そうあっさりと僕の言葉を飲み込んだ彼女の声を聞いて、ばらばらになりそうになったこころを抑えて僕は瞼を閉じた。一瞬なのか、こんなにも。壊れる時というものは。ぐるぐると頭の中を彼女の声が廻って、脳に酸素が届かなくて、じわりと何かが瞼を満たす。

「アレンって、ばか」
「……へ」
「ばか、世界一ばか」
「…………」
「なあにが、僕の左手は僕のものじゃない、よ」

ゆらゆらと僕の団服の胸の辺りに視線を置いて、ばかじゃないの、と彼女はもう一度呟いた。静かな談話室に声が吸い込まれていく。視界に入った壁に掛かった時計の針はとっくに日の境目を越えて、1時間以上経とうとしていた。ふっと時計から視線を彼女に戻せば、彼女はこつこつとブーツの音を響かせながら僕に近づいて、呼吸音が聞こえるぐらいの距離で止まった。そして僕の背中に両手を回した。

「……どうし、」
「……………」

ぎゅ、ときつく僕を抱きしめる彼女の腕はとても華奢で、でも強い。下手をすると身体が悲鳴を上げそうな力で彼女は僕を抱きしめていた。
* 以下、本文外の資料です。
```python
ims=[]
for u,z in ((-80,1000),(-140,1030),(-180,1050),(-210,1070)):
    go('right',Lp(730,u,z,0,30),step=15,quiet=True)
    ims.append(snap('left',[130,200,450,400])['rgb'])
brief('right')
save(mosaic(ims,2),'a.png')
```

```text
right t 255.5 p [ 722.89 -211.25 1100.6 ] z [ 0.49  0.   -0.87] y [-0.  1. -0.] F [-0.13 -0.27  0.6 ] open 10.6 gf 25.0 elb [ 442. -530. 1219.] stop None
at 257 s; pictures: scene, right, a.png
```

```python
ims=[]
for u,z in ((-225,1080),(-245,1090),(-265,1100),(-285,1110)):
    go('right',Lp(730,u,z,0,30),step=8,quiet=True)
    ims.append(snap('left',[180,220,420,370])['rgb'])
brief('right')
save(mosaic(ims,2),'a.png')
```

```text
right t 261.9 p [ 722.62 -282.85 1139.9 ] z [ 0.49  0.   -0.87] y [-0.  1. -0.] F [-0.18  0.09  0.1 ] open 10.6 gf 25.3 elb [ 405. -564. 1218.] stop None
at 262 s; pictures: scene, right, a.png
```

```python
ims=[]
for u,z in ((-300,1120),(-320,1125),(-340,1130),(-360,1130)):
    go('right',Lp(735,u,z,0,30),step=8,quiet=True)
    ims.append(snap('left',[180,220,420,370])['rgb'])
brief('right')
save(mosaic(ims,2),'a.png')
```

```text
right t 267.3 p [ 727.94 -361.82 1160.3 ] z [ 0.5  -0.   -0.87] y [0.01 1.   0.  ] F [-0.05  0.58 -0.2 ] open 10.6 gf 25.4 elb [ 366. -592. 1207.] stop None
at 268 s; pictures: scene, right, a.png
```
顔を動かしても俯いた彼女の表情は見えなくて、背中に感じる腕の強さだけが脳に伝わる。痛いくらいに。さっき僕に馬鹿だ馬鹿だと言っていたけれど、君だって馬鹿力じゃないか。嗚呼そういえば前にどつかれた時も厭に力強かったっけ。脳が記憶を辿り始めた時、彼女はそっと腕を解いて僕を離した。目の前で僕を見上げて、その瞳は僕のそれを真っ直ぐに見つめる。

「どう思った?」
「……へ?ど、どう、って、」
「痛かった?」
「…はい」
「強かった?」
「はい」

そこは即答するんだ、なんて言って彼女は小さく笑った。少し上がった口角を引き戻してでも、と続ける。

「私ね、いまラビのこと考えてたの」
「…ラビ?」
「そう、アレンのこと抱きしめてたとき、私ラビのこと考えながらそうしてた」
「…………」


彼女の言葉と行動の真意がわからなくて彼女を見つめたまま口をつぐむ。問い掛けるように首を少し傾けた僕に向かって彼女はすう、と息を吐いて一瞬唇を引き結んだ。そして、僕の目を見据えてその唇を開く。

「どんなに強く抱きしめようと、甘い言葉を吐こうと」

こころが無くちゃ、意味が無い。自分に言い聞かせるように、含ませるように言葉を紡ぐ。例え一時一瞬こころが満たされようとも、もう次の瞬間にはこころを埋め尽くすのは空虚だから。

「抱きしめる強さで愛の重さは量れないよ、アレン」

そもそも、愛の重さ自体を天秤にかけること自体無意味だと謂うのに。彼女は子供をあやすようなそんな響きで言葉を発した。そっと伸ばされた彼女の手が僕の左手に触れる。指先は思っていたよりひんやりと冷たくて、でも少しずつじんわりと温かくなるのを感じた。そっと彼女の瞳を見つめれば、彼女のそれと視線が絡まって自然に笑みが零れる。と思えば、すっと彼女のもう片方の手が伸びて来て、空いた僕の額に指一本分の衝撃がやって来た。

「あだっ」
「簡単に別れるとか言うな、ばかもやし」

そう言って彼女はにっと笑った。じんじんする額を押さえながら文句を言おうとして開いた唇は何故かごめん、と呟いていた。彼女の唇から零れた言葉とは裏腹に、笑って細められた目は何かを湛えているようにも見えて。嗚呼彼女も留まってはくれない時を感じているのだと、この未来に待つ悪夢のような瞬間からは逃れられないのだと肌で感じて、こわくて、でもそれでも僕は今が愛おしい。

「ごめん、ありがとう」

彼女の背中に廻した右手でそっと彼女を抱きしめれば、少しかすれた大丈夫、という声が鼓膜を揺らした。今はまだ甘い響きで。